Gideon turned toward the injured one, and the light of the Seraph flared brightly.
For a moment, the creatures backed away, but they looked unlikely to give up.
Perfect.
As my cadre came through, the horrors peered at the gateway, curious, cautious.
We obviously weren’t going to win fighting toe-to-toe, but stand-up fights weren’t the only play on the board.
As two of the aberrations closed on the aperture I had left open, I cranked up the factors of mo
mentum. I closed the aperture in front of me and ignited the other I had prepared as an entrance.
Which I had situated inside one of the flaming pillars of molten stone.
Even from fifty meters away, we could hear the mental cries of anguish as spouts of magma burst from the aperture, exploding outward at a speed of hundreds of kilometers per second. The magma blasted two of the hideous creatures in what must have been tons of red-hot stone.

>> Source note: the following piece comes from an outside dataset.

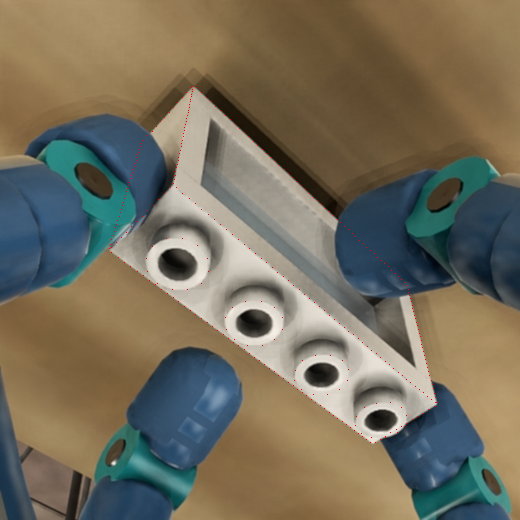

They reared back, stumbling away from the fiery fissure. Then I closed it and opened another exit directly in front of them.
This was why I had wanted the accelerated Crown. The timing on opening and closing the apertures had to be quite precise, and I didn’t want to accidentally have to deal with paradox looping and magma while I did it.
The creatures turned away a third time, and again I blasted them with fury and flame.
They fell.
The one Gideon had wounded reared back and stretched its wings.
“No, you don’t,” I growled.
I created another aperture, ignoring the system prompt as it grated in my mind:
PLEASE LINK FISSURES IN DESIRED ORDER
“No.” I closed one and then linked the newest to my magma-geyser aperture in front of the third creature. Liquid hatred pummeled it in the face.
The creature stumbled back and fell. Its mental cries were equal part fury and agony.
Even as it fell, I placed a fissure over it and poured tons of molten wrath onto its face.
“Fuck, Hoss.” Wyatt’s voice sounded a touch awed. “Maybe we should have just sent you.”
“Not over.” Gideon’s voice sounded weak, which terrified me as much as the monstrosities.
As I looked, however, I realized he was correct. Midnight tendrils were writhing their way loose from the burning bodies of the servitor horrors. Already a small knot of them wriggled through the air unnaturally.
“Fuck.” My Crown began to slow as the acceleration faded. I evaluated my cadre and nodded. “Right then.” I reset everything to the default setting, since I was fairly certain I wasn’t going to hurl mind-crackling abominations through these fissures. I created an aperture in front of us and another in the distant shadows.